Mal comprendre les fonctionnements, c’est aussi pour beaucoup être gagné par un sentiment d’exclusion. Les perspectives d’une progression salariale, d’une ascension dans les responsabilités ou encore de la création d’une entreprise peuvent sembler s’éloigner et mener à une forme de résignation. Or de nombreuses entités de notre système économique sont des producteurs d’inclusion et de mécanismes solidaires. Ils méritent d’être mieux mis en lumière. En voici quelques exemples.

Les caisses de pension opèrent une réconciliation substantielle entre travail et capital. Les collaborateurs actifs et retraités des entreprises suisses possèdent actuellement une fortune de 824 milliards, dont 248 milliards en actions. Les institutionnels sont les capitalistes influents de ce siècle, à plus forte raison si l’on ajoute certaines banques centrales comme la Banque nationale suisse, qui contrôle 153 milliards d’actions hors de Suisse.

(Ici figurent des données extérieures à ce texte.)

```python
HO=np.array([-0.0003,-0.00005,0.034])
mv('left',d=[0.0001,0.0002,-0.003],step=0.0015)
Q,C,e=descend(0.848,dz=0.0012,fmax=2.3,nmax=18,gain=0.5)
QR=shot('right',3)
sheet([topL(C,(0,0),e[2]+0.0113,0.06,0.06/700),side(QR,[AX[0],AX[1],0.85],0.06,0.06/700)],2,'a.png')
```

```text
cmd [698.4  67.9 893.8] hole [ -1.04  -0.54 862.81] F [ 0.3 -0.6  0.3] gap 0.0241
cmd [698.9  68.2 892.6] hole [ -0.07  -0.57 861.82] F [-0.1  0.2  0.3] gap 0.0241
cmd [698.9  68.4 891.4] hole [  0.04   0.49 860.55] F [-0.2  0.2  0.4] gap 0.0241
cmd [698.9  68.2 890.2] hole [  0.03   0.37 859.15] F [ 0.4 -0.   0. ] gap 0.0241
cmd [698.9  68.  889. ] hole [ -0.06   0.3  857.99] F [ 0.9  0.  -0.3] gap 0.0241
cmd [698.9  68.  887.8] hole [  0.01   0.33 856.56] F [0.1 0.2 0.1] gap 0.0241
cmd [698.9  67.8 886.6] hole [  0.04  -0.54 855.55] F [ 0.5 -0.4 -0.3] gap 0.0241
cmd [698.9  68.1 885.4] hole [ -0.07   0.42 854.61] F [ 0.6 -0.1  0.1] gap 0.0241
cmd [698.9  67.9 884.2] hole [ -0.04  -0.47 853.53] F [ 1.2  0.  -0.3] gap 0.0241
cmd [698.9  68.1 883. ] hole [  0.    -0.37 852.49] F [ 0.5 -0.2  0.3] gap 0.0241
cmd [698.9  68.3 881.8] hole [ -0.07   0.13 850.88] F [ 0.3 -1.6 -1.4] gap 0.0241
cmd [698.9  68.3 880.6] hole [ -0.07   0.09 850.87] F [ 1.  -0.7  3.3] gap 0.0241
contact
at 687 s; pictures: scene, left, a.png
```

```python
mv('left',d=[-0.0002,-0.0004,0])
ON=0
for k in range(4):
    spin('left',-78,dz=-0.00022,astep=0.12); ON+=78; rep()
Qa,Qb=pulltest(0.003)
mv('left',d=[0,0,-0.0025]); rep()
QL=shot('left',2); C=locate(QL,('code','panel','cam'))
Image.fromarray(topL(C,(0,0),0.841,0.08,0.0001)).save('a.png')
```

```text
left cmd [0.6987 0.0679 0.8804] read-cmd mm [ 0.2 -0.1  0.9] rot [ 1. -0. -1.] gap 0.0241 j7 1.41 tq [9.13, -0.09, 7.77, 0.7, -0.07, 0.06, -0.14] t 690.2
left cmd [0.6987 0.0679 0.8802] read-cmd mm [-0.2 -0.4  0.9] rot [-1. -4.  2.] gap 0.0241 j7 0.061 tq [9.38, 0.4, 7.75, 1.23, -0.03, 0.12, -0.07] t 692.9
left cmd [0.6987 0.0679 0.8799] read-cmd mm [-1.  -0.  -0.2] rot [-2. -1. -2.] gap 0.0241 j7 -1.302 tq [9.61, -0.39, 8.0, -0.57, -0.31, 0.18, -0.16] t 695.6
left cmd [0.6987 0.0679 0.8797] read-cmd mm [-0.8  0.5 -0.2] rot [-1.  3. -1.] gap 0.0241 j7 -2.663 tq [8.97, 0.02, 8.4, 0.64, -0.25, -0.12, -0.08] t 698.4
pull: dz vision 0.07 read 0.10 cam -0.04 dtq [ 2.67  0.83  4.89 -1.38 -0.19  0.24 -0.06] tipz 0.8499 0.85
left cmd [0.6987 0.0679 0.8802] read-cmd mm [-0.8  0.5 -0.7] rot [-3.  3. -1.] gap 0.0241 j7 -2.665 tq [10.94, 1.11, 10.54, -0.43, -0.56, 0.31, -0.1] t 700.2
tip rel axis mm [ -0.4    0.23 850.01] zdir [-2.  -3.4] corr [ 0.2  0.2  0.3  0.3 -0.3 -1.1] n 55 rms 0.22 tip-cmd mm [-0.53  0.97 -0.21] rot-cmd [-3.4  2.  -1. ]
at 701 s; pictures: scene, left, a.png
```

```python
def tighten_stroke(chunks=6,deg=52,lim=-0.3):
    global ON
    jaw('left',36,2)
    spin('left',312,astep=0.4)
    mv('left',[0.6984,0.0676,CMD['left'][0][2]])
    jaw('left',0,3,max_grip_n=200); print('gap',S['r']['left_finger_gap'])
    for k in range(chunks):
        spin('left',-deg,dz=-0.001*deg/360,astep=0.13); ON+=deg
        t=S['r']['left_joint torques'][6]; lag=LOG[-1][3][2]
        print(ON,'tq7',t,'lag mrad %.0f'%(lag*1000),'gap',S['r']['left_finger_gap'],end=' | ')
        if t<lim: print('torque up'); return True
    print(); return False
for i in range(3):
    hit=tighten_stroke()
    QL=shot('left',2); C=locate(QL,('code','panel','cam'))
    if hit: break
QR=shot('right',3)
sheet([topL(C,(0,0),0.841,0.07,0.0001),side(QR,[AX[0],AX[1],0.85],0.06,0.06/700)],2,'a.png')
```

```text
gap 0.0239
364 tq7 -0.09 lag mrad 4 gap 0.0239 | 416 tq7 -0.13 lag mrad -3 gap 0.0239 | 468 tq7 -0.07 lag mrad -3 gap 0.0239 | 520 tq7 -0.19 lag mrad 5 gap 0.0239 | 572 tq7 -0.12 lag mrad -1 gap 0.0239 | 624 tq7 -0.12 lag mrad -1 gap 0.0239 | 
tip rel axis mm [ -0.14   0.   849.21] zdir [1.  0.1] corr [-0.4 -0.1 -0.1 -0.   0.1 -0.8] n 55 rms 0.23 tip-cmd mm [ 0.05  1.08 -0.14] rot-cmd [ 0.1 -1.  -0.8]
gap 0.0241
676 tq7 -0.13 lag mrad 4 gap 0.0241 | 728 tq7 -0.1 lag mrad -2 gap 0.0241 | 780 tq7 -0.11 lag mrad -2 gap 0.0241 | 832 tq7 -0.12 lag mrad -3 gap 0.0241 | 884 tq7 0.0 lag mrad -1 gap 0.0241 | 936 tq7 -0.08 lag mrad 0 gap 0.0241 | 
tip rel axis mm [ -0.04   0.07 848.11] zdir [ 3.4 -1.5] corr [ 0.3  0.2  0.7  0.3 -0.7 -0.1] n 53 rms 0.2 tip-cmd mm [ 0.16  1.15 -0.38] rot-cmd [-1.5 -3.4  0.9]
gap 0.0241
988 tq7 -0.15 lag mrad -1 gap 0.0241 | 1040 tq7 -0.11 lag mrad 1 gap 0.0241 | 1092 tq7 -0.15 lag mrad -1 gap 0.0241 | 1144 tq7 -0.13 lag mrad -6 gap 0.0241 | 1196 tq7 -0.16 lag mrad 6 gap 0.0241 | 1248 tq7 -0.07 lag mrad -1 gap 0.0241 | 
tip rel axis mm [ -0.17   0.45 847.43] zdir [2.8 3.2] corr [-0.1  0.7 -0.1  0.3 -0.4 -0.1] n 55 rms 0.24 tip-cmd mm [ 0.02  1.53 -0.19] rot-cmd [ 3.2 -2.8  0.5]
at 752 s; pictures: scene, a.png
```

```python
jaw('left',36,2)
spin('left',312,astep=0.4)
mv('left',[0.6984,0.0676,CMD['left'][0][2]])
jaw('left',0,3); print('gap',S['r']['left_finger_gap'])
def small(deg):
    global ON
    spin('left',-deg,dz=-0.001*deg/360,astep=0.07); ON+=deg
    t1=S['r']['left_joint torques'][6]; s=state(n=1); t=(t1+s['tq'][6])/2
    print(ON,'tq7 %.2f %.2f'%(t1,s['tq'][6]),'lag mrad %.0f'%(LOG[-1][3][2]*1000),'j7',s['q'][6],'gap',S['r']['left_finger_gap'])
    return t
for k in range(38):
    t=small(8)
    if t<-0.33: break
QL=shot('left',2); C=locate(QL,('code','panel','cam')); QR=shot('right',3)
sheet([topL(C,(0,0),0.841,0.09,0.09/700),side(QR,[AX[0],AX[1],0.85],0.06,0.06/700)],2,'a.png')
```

Les banques cantonales et coopératives sont des contributeurs à l’économie circulaire en ce sens qu’elles lèvent le dépôt et le réinvestissent en grande partie localement sous forme de divers financements. Leurs profits sont répartis entre fiscalité locale et leurs actionnaires publics ou privés régionaux. Les banques cantonales, troisième force bancaire suisse, ont versé 2,1 milliards aux collectivités en 2017. Ces business models, malgré leur grand âge, sont d’une modernité exemplaire tant ils sont autant de serviteurs de l’économie «inclusive».

De moins grande portée que les deux précédents, le management buy-out, le rachat d’une entreprise par ses cadres, est aussi un exemple de plus en plus répandu de l’ouverture du système économique à l’initiative individuelle. Le financement de ce type d’opération est abondant aujourd’hui. Les cadres y trouveront motivation et reconnaissance matérielle de leur rôle clé. La collectivité est aussi gagnante puisque le siège reste en principe au lieu d’origine, alors qu’en cas de vente à des tiers, on le voit fréquemment en Suisse romande, le centre de commandement migre en terres alémaniques ou étrangères.

L’économie aujourd’hui est bien plus solidaire et interconnectée, bien plus simple et transparente que son image un peu dégradée le laisse supposer. Les mécanismes d’inclusion, les passerelles et les phénomènes de redistribution sont nombreux. Il faut en prendre soin et les faire mieux connaître.